UANG UANG UANG
UANG?
Ada apa dengan uang? Uang semata uang ya nggak ada masalah apapun. Ia cuma selembar kertas bergambar punya nilai tukar dengan barang.
Kalau digunakan untuk keperluan diri dan itu menjaga kebaikan dirinya (makan minum pakaian dan rumah) maka selama yang wajib karena diperlukan itu membaikkan.
Tak hanya bisa untuk membahagiakan diri sendiri, melainkan membahagiakan orang lain yang membutuhkan, itu sangat membaikkan. Dengan bersedekah infaq dan berzakat bahkan hadiah, itu teramat sangat membaikkan.
Uang tidak semestinya untuk tujuan ditumpuk tanpa guna! Hanya orang bodoh yang menimbun kertas yang ada nilainya hanya disimpan tanpa digunakan untuk dimanfaatkan atau untuk tujuan kebaikan dirinya dan sesamanya.
Memang tidak semua orang faham atau berkesadaran dalam menyikapi uang atau dalam menggunakan uang.
Ada yang semakin kaya semakin sulit kehidupannya, sebab lebih besar pengeluaran daripada pemasukan. Sehingga tak mampu membagikan uangnya untuk sedekah dan zakat.

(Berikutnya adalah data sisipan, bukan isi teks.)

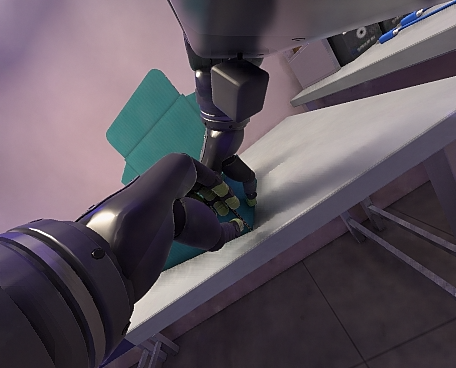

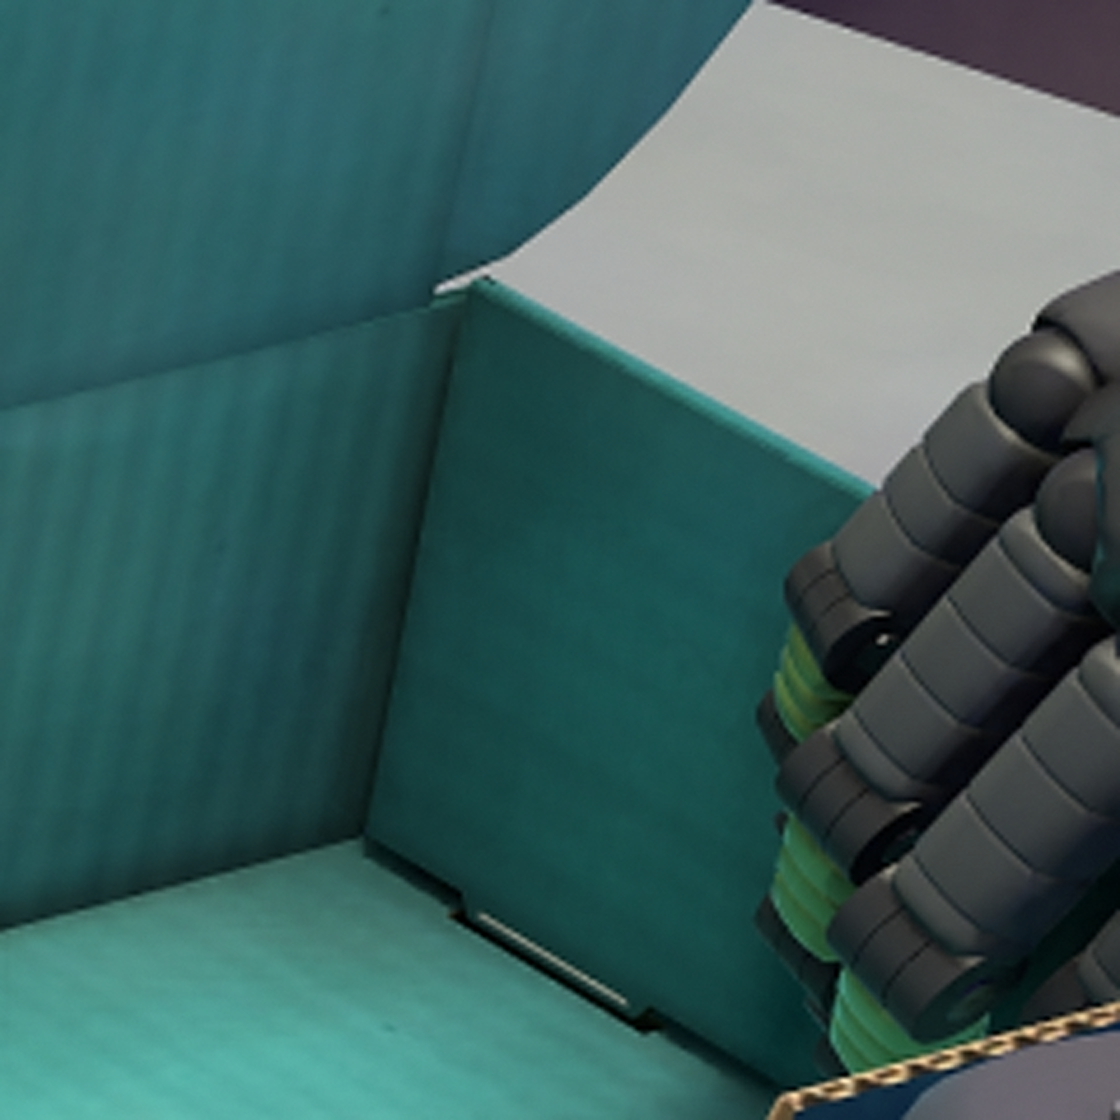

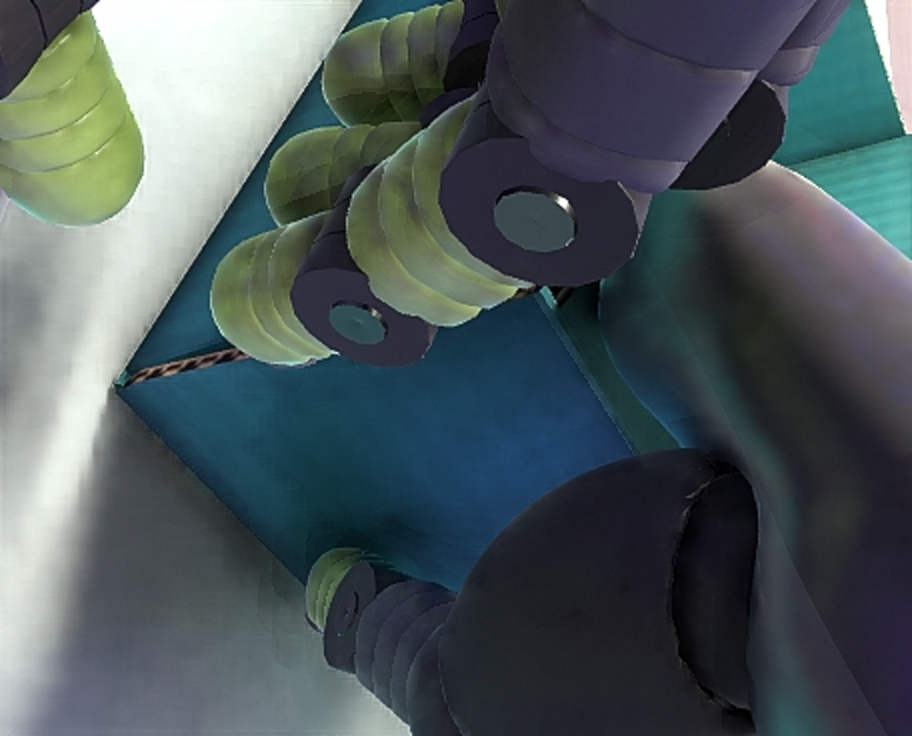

Ada pula yang semakin kaya semakin buruk, sebab menggunakan uang untuk merusak diri sendiri. Uang ia gunakan untuk berjudi, narkoba, berfoya-foya dan membeli wanita-wanita dan hal-hal yang menyimpang menyalahi aturan agama.
Ada pula yang menggunakan uang sebagai transaksi jabatan, atau membeli jabatan yang ujung-ujungnya akan mencari uang kembali yang lebih besar dengan cara-cara korupsi.

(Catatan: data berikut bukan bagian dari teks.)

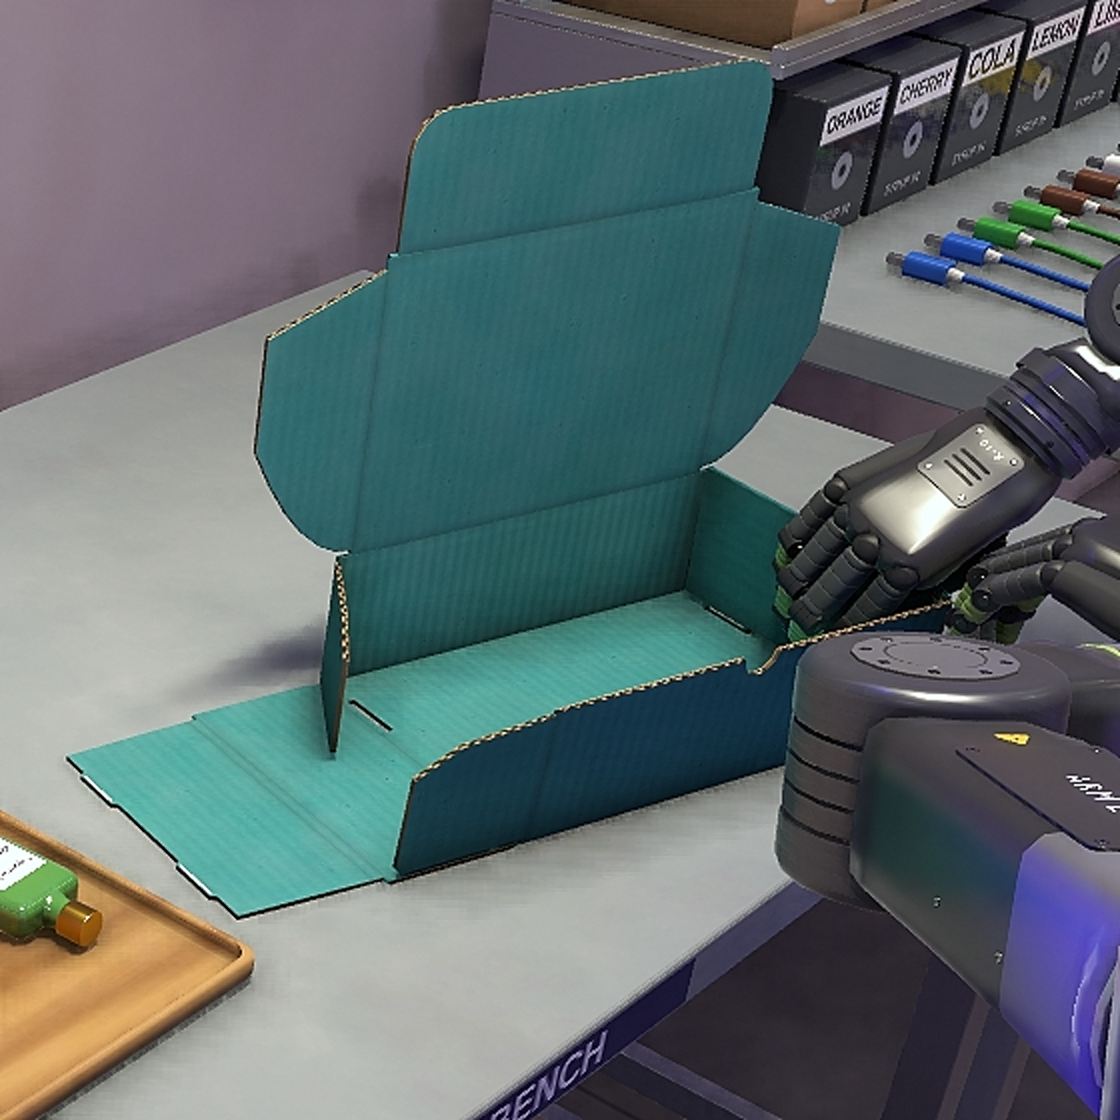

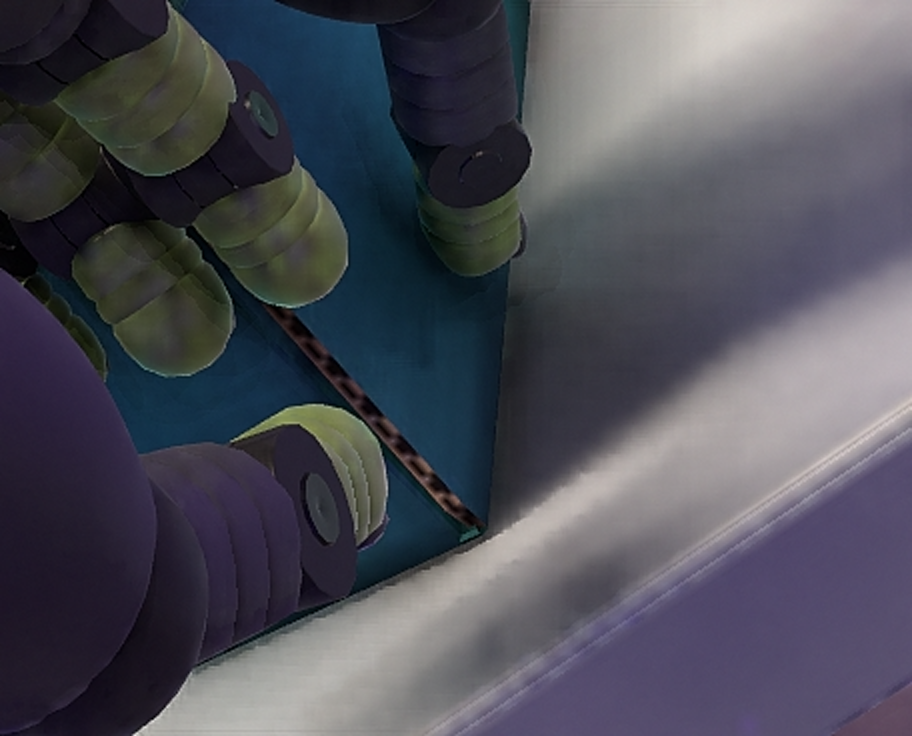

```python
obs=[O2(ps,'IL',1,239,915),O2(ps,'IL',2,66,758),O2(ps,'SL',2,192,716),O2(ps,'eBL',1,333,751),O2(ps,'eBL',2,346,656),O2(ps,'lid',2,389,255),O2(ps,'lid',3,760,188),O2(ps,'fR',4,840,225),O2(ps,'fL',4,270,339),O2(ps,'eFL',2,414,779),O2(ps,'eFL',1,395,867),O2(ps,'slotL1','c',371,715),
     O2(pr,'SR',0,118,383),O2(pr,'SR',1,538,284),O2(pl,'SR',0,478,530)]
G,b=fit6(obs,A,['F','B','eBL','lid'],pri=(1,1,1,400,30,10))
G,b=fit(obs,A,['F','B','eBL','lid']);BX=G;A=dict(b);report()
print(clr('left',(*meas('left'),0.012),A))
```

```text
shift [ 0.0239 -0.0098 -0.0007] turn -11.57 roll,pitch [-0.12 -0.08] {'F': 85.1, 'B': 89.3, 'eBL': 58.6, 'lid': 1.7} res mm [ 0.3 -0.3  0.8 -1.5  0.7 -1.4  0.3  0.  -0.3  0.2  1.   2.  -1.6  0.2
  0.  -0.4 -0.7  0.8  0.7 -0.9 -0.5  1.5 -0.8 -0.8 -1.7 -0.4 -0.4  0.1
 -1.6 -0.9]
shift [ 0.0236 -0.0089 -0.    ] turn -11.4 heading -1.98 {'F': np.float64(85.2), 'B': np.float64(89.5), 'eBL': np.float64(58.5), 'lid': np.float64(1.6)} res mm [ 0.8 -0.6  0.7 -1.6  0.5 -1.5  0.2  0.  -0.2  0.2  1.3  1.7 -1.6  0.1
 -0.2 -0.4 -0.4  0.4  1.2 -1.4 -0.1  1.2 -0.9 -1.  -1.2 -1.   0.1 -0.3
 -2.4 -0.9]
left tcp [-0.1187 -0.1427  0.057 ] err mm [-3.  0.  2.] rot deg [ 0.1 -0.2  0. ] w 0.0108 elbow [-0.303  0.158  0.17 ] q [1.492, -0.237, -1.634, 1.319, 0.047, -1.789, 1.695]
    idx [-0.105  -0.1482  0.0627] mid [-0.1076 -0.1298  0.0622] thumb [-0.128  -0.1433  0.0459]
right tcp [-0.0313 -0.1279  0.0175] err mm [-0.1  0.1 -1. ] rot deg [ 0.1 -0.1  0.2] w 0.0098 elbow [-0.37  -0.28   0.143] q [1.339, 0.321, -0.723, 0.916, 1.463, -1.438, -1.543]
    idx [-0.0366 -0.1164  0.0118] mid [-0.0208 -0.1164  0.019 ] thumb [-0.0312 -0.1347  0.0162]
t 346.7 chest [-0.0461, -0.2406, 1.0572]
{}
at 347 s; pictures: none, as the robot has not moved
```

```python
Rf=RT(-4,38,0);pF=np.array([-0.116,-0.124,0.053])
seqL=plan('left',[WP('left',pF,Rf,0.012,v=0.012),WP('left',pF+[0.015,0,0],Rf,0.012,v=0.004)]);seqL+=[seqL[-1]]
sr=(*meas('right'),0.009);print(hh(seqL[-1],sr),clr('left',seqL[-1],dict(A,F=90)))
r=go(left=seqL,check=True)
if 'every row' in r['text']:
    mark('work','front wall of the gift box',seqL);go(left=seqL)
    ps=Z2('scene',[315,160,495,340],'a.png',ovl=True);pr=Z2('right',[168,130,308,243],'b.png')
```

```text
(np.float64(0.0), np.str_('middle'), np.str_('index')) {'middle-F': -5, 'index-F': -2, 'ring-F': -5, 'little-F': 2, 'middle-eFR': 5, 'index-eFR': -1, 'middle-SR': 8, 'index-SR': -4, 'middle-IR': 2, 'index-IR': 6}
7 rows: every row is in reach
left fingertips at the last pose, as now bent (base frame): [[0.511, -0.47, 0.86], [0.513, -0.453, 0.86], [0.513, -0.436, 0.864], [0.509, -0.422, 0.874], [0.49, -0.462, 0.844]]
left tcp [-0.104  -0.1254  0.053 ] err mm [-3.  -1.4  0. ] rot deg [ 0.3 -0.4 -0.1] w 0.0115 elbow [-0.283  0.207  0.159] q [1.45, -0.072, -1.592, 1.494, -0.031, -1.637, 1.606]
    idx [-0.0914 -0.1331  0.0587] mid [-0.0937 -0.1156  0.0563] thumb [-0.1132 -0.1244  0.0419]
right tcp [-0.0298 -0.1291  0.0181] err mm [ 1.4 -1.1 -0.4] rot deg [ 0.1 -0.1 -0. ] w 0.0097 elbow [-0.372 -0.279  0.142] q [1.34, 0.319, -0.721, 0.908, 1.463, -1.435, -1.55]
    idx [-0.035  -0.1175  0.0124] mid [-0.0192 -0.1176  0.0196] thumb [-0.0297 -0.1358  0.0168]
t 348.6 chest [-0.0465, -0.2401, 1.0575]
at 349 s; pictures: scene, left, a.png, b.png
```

Ada pula yang semakin kaya semakin rakus menumpuk kekayaannya dan suka menggunakan segala cara untuk mendapatkan uang. Berbuat aniaya terhadap sesama karena rakus dan cinta uang.
Ada yang sebab uang lalu disibukkan dengan uang sampai lupa diri untuk tujuan apa mencari uang. Sampai sampai tidak menjaga waktu, kesehatan badannya dan kebahagiaan diri dan keluarganya. Uang memperbudak dirinya.
Ada yang semakin kaya semakin kikir dan lalai lalu semakin jauh dari Allah. Semakin kaya semakin merasa tak membutuhkan Allah lalu kurang berdoa dan tak merasa perlu beribadah. Karena merasa bahwa kekayaannya sudah dapat mencukupinya dan membaikkan dirinya.
Ada yang semakin kaya semakin sombong menyombongkan kekayaannya. Suka menghina merendahkan orang lain yang tak mempunyai kekayaan.
Ada yang semakin kaya semakin menjadi ujub dengan kekayaannya. Seakan-akan tak pernah akan disentuh kematian.
Ada yang semakin kaya semakin ingin dipuji dan disanjung dinomor-satukan. Memberikan uang untuk mencari penghormatan orang lain kepadanya. Memberi karena suka dikata dermawan. Suka memberi karena ingin mendapatkan kedudukan dihati manusia.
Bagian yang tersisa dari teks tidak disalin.